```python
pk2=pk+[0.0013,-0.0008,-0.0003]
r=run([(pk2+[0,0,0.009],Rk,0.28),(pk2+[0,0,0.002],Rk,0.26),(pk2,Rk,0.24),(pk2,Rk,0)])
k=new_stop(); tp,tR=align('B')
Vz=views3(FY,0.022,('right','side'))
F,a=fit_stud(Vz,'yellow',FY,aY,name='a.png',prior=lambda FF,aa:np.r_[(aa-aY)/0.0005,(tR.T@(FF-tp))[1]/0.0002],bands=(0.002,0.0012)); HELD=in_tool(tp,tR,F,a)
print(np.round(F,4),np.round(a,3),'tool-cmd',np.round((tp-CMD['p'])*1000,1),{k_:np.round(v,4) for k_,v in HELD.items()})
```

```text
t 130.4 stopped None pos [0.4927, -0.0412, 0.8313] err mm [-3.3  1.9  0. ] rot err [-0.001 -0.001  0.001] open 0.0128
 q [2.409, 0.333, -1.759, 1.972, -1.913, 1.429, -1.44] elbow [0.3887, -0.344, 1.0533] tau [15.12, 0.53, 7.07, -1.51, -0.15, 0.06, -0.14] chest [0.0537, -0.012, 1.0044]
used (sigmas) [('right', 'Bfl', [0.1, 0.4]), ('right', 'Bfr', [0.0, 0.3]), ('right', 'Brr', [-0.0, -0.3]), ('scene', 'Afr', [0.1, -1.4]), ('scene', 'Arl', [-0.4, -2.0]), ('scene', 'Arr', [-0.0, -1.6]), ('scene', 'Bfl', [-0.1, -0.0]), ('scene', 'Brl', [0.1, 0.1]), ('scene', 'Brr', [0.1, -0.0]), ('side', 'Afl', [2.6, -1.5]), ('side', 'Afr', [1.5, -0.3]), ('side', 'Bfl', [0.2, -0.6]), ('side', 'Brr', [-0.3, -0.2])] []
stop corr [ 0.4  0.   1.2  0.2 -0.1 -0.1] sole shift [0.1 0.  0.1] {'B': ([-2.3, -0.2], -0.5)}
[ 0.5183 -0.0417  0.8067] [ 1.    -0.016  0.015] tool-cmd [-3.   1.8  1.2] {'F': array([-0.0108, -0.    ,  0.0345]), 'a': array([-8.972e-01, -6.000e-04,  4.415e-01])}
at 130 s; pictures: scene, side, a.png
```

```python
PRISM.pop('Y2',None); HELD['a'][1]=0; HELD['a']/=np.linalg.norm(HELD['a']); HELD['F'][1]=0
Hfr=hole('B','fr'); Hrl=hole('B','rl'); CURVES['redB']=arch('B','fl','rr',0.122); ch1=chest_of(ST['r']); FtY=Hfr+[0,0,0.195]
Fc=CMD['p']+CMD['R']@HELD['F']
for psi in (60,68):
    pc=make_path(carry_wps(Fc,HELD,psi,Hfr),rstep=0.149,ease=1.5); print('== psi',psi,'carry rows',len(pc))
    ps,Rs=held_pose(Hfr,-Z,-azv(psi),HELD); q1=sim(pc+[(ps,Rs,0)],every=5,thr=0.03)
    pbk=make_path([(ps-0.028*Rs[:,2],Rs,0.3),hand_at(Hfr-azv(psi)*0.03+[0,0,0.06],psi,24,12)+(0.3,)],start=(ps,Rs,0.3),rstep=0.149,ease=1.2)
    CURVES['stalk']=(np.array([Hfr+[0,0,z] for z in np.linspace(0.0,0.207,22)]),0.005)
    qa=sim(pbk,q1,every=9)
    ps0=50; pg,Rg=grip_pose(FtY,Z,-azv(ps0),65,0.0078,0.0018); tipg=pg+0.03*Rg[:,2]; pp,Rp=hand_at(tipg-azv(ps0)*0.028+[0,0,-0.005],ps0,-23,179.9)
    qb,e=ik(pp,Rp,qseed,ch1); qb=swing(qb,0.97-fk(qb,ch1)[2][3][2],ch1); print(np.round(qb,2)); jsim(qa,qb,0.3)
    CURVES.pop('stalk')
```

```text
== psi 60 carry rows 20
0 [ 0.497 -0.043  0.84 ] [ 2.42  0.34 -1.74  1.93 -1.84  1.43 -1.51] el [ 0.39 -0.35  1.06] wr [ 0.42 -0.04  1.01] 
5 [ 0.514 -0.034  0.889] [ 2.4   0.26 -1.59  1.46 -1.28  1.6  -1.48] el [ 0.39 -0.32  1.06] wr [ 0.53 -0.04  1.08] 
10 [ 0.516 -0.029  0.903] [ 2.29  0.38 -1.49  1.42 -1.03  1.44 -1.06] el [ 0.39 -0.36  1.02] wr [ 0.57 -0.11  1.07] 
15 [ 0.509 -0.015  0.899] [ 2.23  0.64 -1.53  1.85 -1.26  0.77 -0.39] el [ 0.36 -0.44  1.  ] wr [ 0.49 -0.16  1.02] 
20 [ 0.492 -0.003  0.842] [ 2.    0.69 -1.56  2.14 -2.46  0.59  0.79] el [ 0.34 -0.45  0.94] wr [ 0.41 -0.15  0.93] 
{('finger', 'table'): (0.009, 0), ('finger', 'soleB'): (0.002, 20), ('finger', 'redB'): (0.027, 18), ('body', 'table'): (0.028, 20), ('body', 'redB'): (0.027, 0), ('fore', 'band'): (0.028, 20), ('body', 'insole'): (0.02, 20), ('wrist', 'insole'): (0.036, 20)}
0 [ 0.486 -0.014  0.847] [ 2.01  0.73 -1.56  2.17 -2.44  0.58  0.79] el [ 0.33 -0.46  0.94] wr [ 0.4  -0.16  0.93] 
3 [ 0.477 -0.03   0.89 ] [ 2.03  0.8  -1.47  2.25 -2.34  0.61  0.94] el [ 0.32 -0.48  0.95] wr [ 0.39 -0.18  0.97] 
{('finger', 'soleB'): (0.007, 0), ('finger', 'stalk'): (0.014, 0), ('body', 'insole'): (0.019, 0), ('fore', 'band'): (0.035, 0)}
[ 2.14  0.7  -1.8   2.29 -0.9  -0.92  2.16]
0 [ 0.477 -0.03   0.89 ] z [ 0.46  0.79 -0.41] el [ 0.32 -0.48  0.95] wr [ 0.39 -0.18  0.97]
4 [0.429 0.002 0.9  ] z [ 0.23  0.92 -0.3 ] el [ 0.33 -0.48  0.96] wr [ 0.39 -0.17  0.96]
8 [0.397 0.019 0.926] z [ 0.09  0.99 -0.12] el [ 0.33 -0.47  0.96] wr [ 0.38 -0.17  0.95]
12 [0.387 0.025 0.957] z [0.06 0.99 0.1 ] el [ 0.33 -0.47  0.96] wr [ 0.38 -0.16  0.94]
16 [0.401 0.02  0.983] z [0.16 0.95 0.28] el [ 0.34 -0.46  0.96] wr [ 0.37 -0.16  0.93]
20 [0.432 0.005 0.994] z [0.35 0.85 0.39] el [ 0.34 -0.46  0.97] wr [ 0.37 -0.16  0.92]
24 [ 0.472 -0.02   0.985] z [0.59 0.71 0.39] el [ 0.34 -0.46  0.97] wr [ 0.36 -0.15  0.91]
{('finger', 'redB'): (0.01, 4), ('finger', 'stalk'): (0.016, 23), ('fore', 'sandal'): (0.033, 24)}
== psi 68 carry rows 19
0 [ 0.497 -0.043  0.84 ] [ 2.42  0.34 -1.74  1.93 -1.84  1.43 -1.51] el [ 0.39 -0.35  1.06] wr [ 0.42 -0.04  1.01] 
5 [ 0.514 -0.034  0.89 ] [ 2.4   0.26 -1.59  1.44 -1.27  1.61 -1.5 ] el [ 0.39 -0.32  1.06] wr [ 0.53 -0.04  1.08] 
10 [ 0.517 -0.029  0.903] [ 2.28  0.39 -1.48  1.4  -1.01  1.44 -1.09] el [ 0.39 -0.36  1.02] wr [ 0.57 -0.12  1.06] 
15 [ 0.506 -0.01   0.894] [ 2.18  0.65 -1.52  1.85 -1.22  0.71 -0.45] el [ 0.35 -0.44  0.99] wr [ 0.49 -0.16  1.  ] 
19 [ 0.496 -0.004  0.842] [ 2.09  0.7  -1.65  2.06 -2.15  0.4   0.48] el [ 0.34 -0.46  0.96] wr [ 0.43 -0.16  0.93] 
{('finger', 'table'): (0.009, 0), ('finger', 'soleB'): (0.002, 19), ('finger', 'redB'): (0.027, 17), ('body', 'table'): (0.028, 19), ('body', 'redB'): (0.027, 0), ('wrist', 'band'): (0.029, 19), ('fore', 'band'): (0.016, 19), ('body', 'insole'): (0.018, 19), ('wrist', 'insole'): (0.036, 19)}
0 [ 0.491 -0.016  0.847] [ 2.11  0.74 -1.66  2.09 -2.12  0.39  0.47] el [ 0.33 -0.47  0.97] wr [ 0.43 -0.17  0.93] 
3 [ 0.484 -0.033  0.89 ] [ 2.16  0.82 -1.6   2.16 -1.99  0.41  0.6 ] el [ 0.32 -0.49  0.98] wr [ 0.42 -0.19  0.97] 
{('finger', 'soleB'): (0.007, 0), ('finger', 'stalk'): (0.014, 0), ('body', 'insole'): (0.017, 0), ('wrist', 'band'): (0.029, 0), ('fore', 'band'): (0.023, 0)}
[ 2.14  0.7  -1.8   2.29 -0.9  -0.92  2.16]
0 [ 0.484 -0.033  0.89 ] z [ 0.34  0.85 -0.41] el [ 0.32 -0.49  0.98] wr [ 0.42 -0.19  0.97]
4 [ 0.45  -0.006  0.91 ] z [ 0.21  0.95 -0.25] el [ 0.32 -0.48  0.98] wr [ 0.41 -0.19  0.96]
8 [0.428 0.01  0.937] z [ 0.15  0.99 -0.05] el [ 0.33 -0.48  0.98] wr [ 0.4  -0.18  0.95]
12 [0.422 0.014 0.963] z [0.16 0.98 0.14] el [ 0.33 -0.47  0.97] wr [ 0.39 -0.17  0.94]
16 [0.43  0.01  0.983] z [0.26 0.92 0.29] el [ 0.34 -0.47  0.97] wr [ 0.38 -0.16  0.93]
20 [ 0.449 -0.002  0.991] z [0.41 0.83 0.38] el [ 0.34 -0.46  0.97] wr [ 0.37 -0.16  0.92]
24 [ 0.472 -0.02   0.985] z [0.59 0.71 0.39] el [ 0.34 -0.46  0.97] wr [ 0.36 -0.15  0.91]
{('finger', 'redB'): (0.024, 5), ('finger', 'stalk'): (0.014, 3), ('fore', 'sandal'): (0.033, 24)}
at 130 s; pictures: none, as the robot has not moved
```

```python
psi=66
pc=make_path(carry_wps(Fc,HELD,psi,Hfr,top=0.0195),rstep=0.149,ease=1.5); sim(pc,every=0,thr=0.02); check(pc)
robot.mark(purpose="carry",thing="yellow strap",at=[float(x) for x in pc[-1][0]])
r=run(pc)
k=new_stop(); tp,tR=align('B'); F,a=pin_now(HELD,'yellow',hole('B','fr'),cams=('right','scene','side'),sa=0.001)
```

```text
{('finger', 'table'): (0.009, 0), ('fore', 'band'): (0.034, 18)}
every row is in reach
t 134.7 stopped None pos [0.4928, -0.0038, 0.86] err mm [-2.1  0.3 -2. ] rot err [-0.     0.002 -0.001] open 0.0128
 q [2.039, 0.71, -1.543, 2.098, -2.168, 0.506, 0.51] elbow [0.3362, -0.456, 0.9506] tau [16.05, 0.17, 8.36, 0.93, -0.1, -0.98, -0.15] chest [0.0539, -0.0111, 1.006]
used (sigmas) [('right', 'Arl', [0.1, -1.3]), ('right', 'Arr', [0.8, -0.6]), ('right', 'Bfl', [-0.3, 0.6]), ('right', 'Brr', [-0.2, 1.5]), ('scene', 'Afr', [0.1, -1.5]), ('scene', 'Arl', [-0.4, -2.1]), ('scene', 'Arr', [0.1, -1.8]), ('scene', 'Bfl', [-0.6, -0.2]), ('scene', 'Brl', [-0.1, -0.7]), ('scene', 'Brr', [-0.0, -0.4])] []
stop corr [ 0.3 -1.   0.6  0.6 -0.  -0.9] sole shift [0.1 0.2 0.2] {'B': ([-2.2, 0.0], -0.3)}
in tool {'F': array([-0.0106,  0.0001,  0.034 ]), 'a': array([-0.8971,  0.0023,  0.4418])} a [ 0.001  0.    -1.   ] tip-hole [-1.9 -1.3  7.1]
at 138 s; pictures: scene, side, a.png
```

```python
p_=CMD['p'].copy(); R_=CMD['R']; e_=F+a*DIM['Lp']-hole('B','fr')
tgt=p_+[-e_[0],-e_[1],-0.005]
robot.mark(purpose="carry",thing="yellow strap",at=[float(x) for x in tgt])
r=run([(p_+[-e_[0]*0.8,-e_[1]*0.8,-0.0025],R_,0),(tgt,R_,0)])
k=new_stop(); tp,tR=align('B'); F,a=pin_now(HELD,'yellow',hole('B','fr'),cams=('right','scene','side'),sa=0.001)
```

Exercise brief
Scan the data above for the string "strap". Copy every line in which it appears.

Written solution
robot.mark(purpose="carry",thing="yellow strap",at=[float(x) for x in pc[-1][0]])
robot.mark(purpose="carry",thing="yellow strap",at=[float(x) for x in tgt])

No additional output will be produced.